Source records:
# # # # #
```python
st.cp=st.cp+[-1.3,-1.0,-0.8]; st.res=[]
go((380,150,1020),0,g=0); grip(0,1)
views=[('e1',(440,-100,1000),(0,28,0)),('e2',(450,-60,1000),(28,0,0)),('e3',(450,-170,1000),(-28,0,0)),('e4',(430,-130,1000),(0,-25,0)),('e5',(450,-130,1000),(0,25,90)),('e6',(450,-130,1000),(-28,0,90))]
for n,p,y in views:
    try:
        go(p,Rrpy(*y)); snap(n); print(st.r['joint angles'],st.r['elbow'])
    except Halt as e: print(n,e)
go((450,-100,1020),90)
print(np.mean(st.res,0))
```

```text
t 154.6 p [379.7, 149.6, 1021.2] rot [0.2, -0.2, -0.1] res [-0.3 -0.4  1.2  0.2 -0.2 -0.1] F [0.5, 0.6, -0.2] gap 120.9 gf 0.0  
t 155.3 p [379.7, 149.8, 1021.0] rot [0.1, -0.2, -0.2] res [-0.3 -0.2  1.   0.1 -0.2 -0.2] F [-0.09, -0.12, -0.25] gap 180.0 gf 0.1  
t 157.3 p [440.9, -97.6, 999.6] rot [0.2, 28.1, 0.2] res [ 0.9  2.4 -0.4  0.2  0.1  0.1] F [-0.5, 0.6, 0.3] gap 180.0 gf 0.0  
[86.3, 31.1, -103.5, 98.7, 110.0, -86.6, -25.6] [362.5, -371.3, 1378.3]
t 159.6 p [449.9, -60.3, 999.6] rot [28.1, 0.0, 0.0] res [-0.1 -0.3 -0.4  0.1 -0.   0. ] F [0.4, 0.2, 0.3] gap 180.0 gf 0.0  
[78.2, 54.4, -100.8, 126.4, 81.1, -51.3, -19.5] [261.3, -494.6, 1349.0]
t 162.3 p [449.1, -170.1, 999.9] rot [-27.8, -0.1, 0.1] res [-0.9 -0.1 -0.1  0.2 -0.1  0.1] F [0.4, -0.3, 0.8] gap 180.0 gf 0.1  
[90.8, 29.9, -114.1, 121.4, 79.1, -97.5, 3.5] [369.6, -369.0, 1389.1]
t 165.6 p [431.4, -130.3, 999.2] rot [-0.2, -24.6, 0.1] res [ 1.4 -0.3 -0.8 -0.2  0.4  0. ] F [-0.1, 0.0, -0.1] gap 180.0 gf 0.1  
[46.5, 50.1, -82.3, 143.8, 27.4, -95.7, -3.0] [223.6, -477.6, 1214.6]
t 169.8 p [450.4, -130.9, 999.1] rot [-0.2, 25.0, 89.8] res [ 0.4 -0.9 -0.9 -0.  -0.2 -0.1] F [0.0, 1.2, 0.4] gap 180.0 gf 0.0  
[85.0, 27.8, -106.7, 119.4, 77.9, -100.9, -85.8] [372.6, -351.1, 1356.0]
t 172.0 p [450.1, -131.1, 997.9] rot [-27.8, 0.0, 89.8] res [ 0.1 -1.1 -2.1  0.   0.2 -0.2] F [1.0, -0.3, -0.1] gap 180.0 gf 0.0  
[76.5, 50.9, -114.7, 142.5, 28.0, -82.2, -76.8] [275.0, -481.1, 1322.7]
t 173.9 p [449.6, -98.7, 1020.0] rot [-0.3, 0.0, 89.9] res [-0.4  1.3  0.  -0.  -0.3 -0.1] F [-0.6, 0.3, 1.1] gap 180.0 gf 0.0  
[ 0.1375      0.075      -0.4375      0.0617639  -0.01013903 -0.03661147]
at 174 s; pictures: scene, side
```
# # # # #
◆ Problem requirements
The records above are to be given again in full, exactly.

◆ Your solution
```python
st.cp=st.cp+[-1.3,-1.0,-0.8]; st.res=[]
go((380,150,1020),0,g=0); grip(0,1)
views=[('e1',(440,-100,1000),(0,28,0)),('e2',(450,-60,1000),(28,0,0)),('e3',(450,-170,1000),(-28,0,0)),('e4',(430,-130,1000),(0,-25,0)),('e5',(450,-130,1000),(0,25,90)),('e6',(450,-130,1000),(-28,0,90))]
for n,p,y in views:
    try:
        go(p,Rrpy(*y)); snap(n); print(st.r['joint angles'],st.r['elbow'])
    except Halt as e: print(n,e)
go((450,-100,1020),90)
print(np.mean(st.res,0))
```

```text
t 154.6 p [379.7, 149.6, 1021.2] rot [0.2, -0.2, -0.1] res [-0.3 -0.4  1.2  0.2 -0.2 -0.1] F [0.5, 0.6, -0.2] gap 120.9 gf 0.0  
t 155.3 p [379.7, 149.8, 1021.0] rot [0.1, -0.2, -0.2] res [-0.3 -0.2  1.   0.1 -0.2 -0.2] F [-0.09, -0.12, -0.25] gap 180.0 gf 0.1  
t 157.3 p [440.9, -97.6, 999.6] rot [0.2, 28.1, 0.2] res [ 0.9  2.4 -0.4  0.2  0.1  0.1] F [-0.5, 0.6, 0.3] gap 180.0 gf 0.0  
[86.3, 31.1, -103.5, 98.7, 110.0, -86.6, -25.6] [362.5, -371.3, 1378.3]
t 159.6 p [449.9, -60.3, 999.6] rot [28.1, 0.0, 0.0] res [-0.1 -0.3 -0.4  0.1 -0.   0. ] F [0.4, 0.2, 0.3] gap 180.0 gf 0.0  
[78.2, 54.4, -100.8, 126.4, 81.1, -51.3, -19.5] [261.3, -494.6, 1349.0]
t 162.3 p [449.1, -170.1, 999.9] rot [-27.8, -0.1, 0.1] res [-0.9 -0.1 -0.1  0.2 -0.1  0.1] F [0.4, -0.3, 0.8] gap 180.0 gf 0.1  
[90.8, 29.9, -114.1, 121.4, 79.1, -97.5, 3.5] [369.6, -369.0, 1389.1]
t 165.6 p [431.4, -130.3, 999.2] rot [-0.2, -24.6, 0.1] res [ 1.4 -0.3 -0.8 -0.2  0.4  0. ] F [-0.1, 0.0, -0.1] gap 180.0 gf 0.1  
[46.5, 50.1, -82.3, 143.8, 27.4, -95.7, -3.0] [223.6, -477.6, 1214.6]
t 169.8 p [450.4, -130.9, 999.1] rot [-0.2, 25.0, 89.8] res [ 0.4 -0.9 -0.9 -0.  -0.2 -0.1] F [0.0, 1.2, 0.4] gap 180.0 gf 0.0  
[85.0, 27.8, -106.7, 119.4, 77.9, -100.9, -85.8] [372.6, -351.1, 1356.0]
t 172.0 p [450.1, -131.1, 997.9] rot [-27.8, 0.0, 89.8] res [ 0.1 -1.1 -2.1  0.   0.2 -0.2] F [1.0, -0.3, -0.1] gap 180.0 gf 0.0  
[76.5, 50.9, -114.7, 142.5, 28.0, -82.2, -76.8] [275.0, -481.1, 1322.7]
t 173.9 p [449.6, -98.7, 1020.0] rot [-0.3, 0.0, 89.9] res [-0.4  1.3  0.  -0.  -0.3 -0.1] F [-0.6, 0.3, 1.1] gap 180.0 gf 0.0  
[ 0.1375      0.075      -0.4375      0.0617639  -0.01013903 -0.03661147]
at 174 s; pictures: scene, side
```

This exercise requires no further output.